Арус жестом удалил прислужниц и остался один с дочерью.
– Не потому ли, – вопрошала она, – что Он исцелял больных и страждущих, возвращал зрение слепым, воскрешал мертвых, обещая верующим жизнь вечную?
– Он – богохульник! – воскликнул Арус.
Ассика опустилась на колени и припала к ногам отца.
– Нет, отец, – проговорила она. – Это был Сын Божий.
– Ты с ума сошла! – воскликнул Арус.
– Нет, отец. Ты видишь, что я в здравом уме.
Арус злобно захохотал.
– Бог, допускающий убить Себя!
– Да, для того, чтобы воскреснуть, и этой победой над смертью доказать Свое божественное могущество.
– Ты веришь этому, дитя?
– Он говорил это всем, у кого были уши слушать Его.
– Слово и дело – две вещи совершенно разные. И я могу сказать, что, коснувшись пальцем неба, свергну солнце на землю. Но сделаю ли это я?
– А если Он воскреснет, отец?
– Не безумствуй!
– Если Он воскреснет, ты уверуешь в Него?
– Не искушай глупым вопросом разум мудреца.
– Он воскреснет, отец, несмотря на твое неверие!
– Я выпрошу у Пилата стражу, чтобы Его не похитили из гроба. Мы сами будем сторожить Его, и ты пожалеешь о своем заблуждении, дитя мое.
– Только три дня, отец, только три дня. Тогда ты увидишь, кто из нас ошибался.
– Три дня, – повторил Арус. – Это три века ожидания.
Сумрак окутывал землю. С наступлением вечера все то, что сопровождало смерть Сына Марии, уходило куда-то далеко-далеко и казалось лишь тяжелым сном, который никогда более не повторится. Страх толпы постепенно проходил, на улицах города воцарилось спокойствие, и все возвращались к своим обычным делам. Только в душе фарисеев с каждой уходящей минутой тревога возрастала все более и более. Мысль о том, что Распятый должен восстать из гроба, не давала им покоя. И теперь они желали только одного, – чтобы эти три дня тяжелого ожидания прошли как можно скорее. Слабые и малодушные, они не верили в собственное торжество и боялись торжества Распятого.
Как и большая часть жителей Иерусалима, Арус ненавидел Иисуса. За что? Что мог кроткий Сын Марии, проповедовавший любовь и всепрощение, сделать ему? Ничего, что было бы достойно ненависти. Но Он нарушил Закон, Его возлюбили Ассика – и этого было достаточно. О том, что дочь увлеклась учением Христа, он узнал совершенно случайно, когда однажды начал хулить Его, а они с жаром и воодушевлением восстала на Его защиту. Да, она возлюбила Его, возлюбила восторженно, и каждая частица ее существа, каждый нерв бился и трепетал чистой любовью к Божественному Страдальцу. Ее душа рвалась к свету и правде, и в то время, когда старый мудрец углублялся в книги Писания, она, его единственная дочь, питала свое сердце живыми словами Христа. И когда Он с вдохновенным лицом говорил кротко и нежно с народом, ее душа отрывалась от земли и улетала в неведомый мир, полный чудных видений.

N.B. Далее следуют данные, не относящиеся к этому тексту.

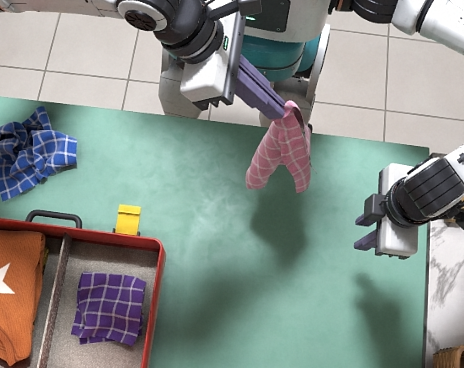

Однажды Арус встретил Ассику, слушавшую беседу Иисуса с народом. Он закипел гневом, но взгляд Сына Марии покорил его. Он никогда не мог забыть этого взгляда. В нем не было ни тени гнева, лишь величие покоя, перед которым он почувствовал себя бессильным.

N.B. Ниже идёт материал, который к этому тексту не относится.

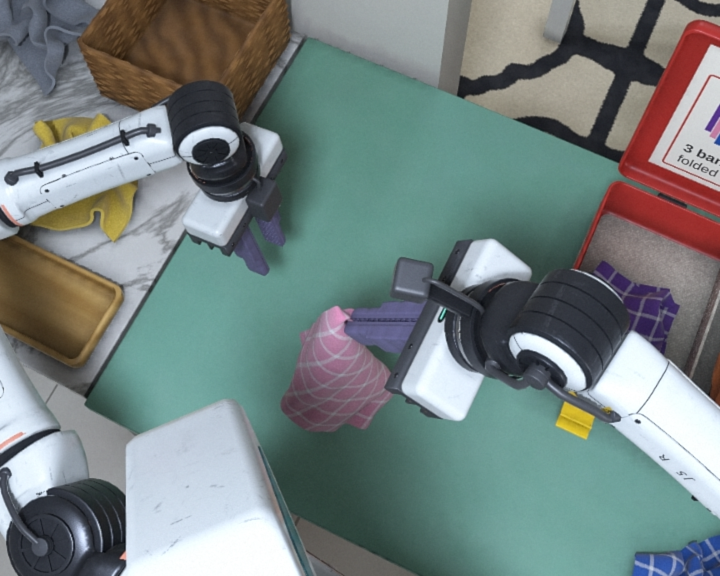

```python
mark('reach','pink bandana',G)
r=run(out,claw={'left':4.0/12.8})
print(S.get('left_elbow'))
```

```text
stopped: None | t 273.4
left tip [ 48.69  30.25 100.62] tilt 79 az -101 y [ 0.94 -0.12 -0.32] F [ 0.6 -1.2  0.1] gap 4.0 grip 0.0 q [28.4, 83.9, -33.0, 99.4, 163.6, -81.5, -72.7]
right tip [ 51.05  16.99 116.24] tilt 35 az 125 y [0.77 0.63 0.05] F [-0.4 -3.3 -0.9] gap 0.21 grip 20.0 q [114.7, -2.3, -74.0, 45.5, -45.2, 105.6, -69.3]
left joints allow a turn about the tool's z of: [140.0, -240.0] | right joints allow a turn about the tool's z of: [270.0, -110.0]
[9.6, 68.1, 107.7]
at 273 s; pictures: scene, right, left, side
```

Этого было довольно. Его ненависть увеличивалась со дня на день. Она увеличивалась еще и оттого, что его дочь открыто встала на сторону Иисуса и, несмотря на то, что отец не раз грозил ей проклятием и смертью, твердо стояла на своем.
Ты можешь проклясть или убить, отец, но мое чувство к Тому, Которого ты так сильно ненавидишь, не изменится.
И он отступил, раздраженный и уничтоженный.
Сын Марии был повсюду. Мужчины и женщины шли за ним без размышлений, так велико было Его могущество.
– Это – Мессия! – восторженно повторяла толпа.
– Да, это Сын Божий, – шептала Ассика.
А чудеса, между тем, умножались, и сердце Ассики отвращалось от отца и льнуло к Творцу этих чудес.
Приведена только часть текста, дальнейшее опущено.